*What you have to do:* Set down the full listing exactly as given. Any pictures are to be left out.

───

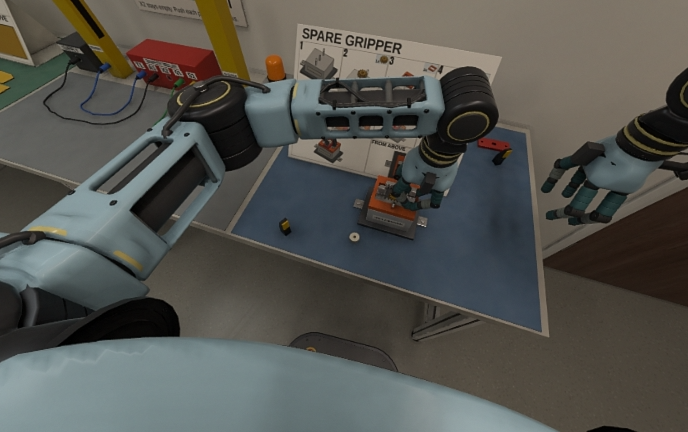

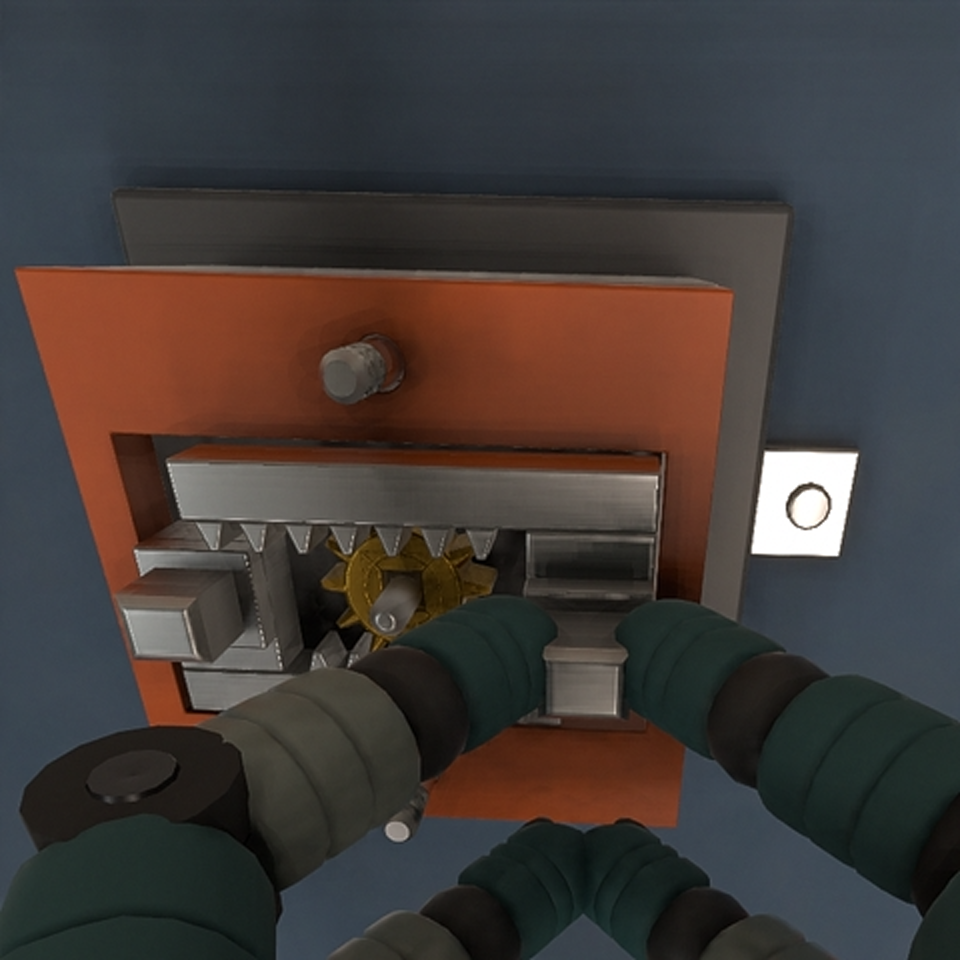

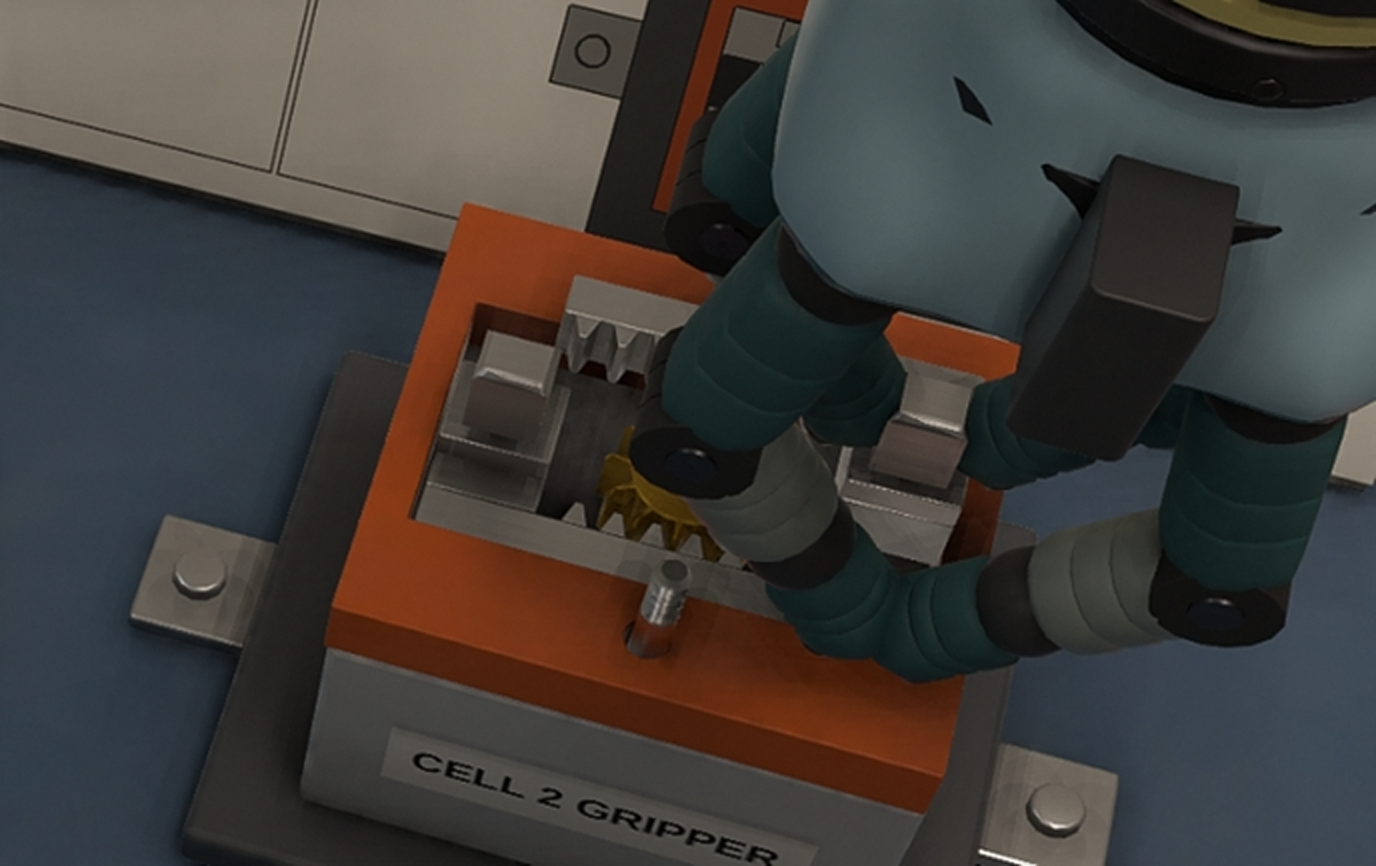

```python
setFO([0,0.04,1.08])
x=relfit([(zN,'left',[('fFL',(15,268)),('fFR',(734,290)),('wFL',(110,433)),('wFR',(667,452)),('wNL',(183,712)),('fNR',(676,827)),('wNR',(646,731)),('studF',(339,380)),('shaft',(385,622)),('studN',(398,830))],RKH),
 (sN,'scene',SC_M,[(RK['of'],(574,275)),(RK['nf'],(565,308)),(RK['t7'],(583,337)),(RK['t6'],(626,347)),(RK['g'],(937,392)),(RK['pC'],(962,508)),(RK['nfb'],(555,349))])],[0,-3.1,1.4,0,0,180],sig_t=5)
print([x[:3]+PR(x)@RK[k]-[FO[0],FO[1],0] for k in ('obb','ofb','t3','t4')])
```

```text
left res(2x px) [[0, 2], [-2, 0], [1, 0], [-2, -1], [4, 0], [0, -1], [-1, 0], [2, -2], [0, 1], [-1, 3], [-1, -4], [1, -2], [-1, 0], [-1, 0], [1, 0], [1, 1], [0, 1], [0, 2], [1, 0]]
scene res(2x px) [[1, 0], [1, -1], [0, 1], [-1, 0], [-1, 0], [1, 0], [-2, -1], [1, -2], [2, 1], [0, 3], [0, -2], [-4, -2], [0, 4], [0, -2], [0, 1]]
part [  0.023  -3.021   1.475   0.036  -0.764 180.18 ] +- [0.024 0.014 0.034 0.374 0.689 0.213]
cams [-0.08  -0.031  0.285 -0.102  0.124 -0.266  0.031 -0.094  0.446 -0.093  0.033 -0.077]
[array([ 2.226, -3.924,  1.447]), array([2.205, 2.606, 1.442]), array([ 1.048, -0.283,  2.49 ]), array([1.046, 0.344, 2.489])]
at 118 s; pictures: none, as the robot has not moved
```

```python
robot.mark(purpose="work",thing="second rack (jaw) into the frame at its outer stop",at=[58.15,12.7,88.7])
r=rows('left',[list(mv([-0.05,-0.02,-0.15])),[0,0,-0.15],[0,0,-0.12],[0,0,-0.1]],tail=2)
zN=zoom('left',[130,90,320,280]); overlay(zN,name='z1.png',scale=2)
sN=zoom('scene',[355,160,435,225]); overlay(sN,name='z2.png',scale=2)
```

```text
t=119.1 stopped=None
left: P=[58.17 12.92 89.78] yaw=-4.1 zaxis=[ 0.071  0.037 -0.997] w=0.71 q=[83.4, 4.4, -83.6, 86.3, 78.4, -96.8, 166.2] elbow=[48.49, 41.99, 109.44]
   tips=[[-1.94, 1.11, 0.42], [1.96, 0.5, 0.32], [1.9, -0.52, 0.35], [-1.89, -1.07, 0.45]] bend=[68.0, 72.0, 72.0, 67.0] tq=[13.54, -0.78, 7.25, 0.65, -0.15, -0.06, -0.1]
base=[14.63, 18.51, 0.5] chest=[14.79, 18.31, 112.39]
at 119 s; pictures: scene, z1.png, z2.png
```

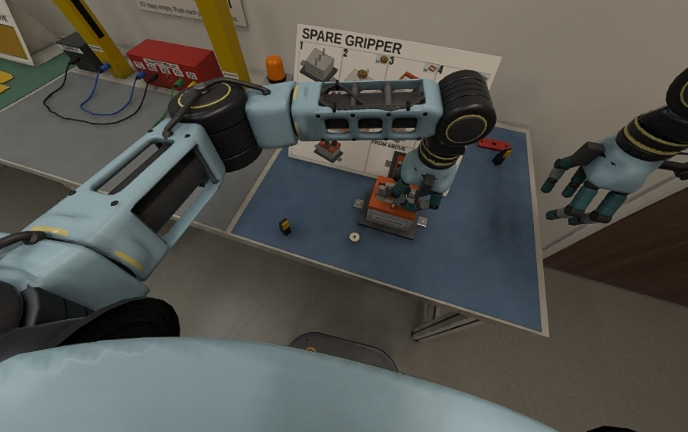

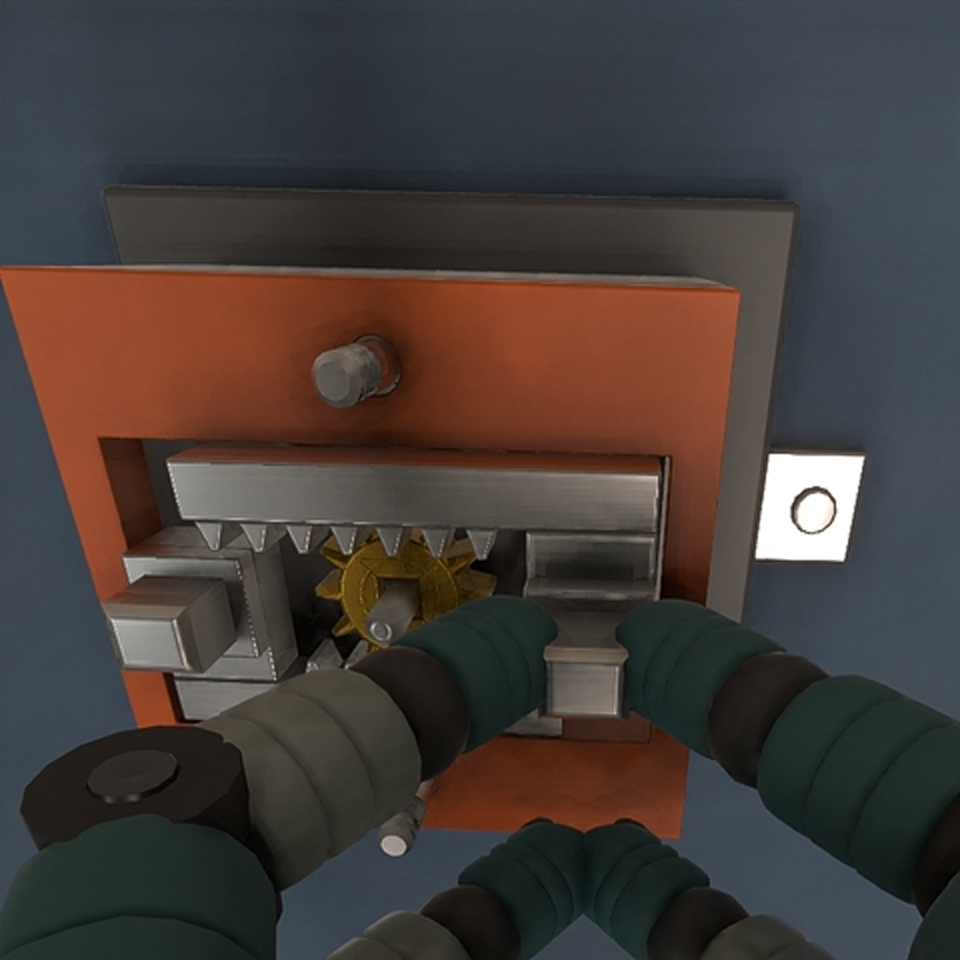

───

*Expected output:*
```python
setFO([0,0.04,1.08])
x=relfit([(zN,'left',[('fFL',(15,268)),('fFR',(734,290)),('wFL',(110,433)),('wFR',(667,452)),('wNL',(183,712)),('fNR',(676,827)),('wNR',(646,731)),('studF',(339,380)),('shaft',(385,622)),('studN',(398,830))],RKH),
 (sN,'scene',SC_M,[(RK['of'],(574,275)),(RK['nf'],(565,308)),(RK['t7'],(583,337)),(RK['t6'],(626,347)),(RK['g'],(937,392)),(RK['pC'],(962,508)),(RK['nfb'],(555,349))])],[0,-3.1,1.4,0,0,180],sig_t=5)
print([x[:3]+PR(x)@RK[k]-[FO[0],FO[1],0] for k in ('obb','ofb','t3','t4')])
```

```text
left res(2x px) [[0, 2], [-2, 0], [1, 0], [-2, -1], [4, 0], [0, -1], [-1, 0], [2, -2], [0, 1], [-1, 3], [-1, -4], [1, -2], [-1, 0], [-1, 0], [1, 0], [1, 1], [0, 1], [0, 2], [1, 0]]
scene res(2x px) [[1, 0], [1, -1], [0, 1], [-1, 0], [-1, 0], [1, 0], [-2, -1], [1, -2], [2, 1], [0, 3], [0, -2], [-4, -2], [0, 4], [0, -2], [0, 1]]
part [  0.023  -3.021   1.475   0.036  -0.764 180.18 ] +- [0.024 0.014 0.034 0.374 0.689 0.213]
cams [-0.08  -0.031  0.285 -0.102  0.124 -0.266  0.031 -0.094  0.446 -0.093  0.033 -0.077]
[array([ 2.226, -3.924,  1.447]), array([2.205, 2.606, 1.442]), array([ 1.048, -0.283,  2.49 ]), array([1.046, 0.344, 2.489])]
at 118 s; pictures: none, as the robot has not moved
```

```python
robot.mark(purpose="work",thing="second rack (jaw) into the frame at its outer stop",at=[58.15,12.7,88.7])
r=rows('left',[list(mv([-0.05,-0.02,-0.15])),[0,0,-0.15],[0,0,-0.12],[0,0,-0.1]],tail=2)
zN=zoom('left',[130,90,320,280]); overlay(zN,name='z1.png',scale=2)
sN=zoom('scene',[355,160,435,225]); overlay(sN,name='z2.png',scale=2)
```

```text
t=119.1 stopped=None
left: P=[58.17 12.92 89.78] yaw=-4.1 zaxis=[ 0.071  0.037 -0.997] w=0.71 q=[83.4, 4.4, -83.6, 86.3, 78.4, -96.8, 166.2] elbow=[48.49, 41.99, 109.44]
   tips=[[-1.94, 1.11, 0.42], [1.96, 0.5, 0.32], [1.9, -0.52, 0.35], [-1.89, -1.07, 0.45]] bend=[68.0, 72.0, 72.0, 67.0] tq=[13.54, -0.78, 7.25, 0.65, -0.15, -0.06, -0.1]
base=[14.63, 18.51, 0.5] chest=[14.79, 18.31, 112.39]
at 119 s; pictures: scene, z1.png, z2.png
```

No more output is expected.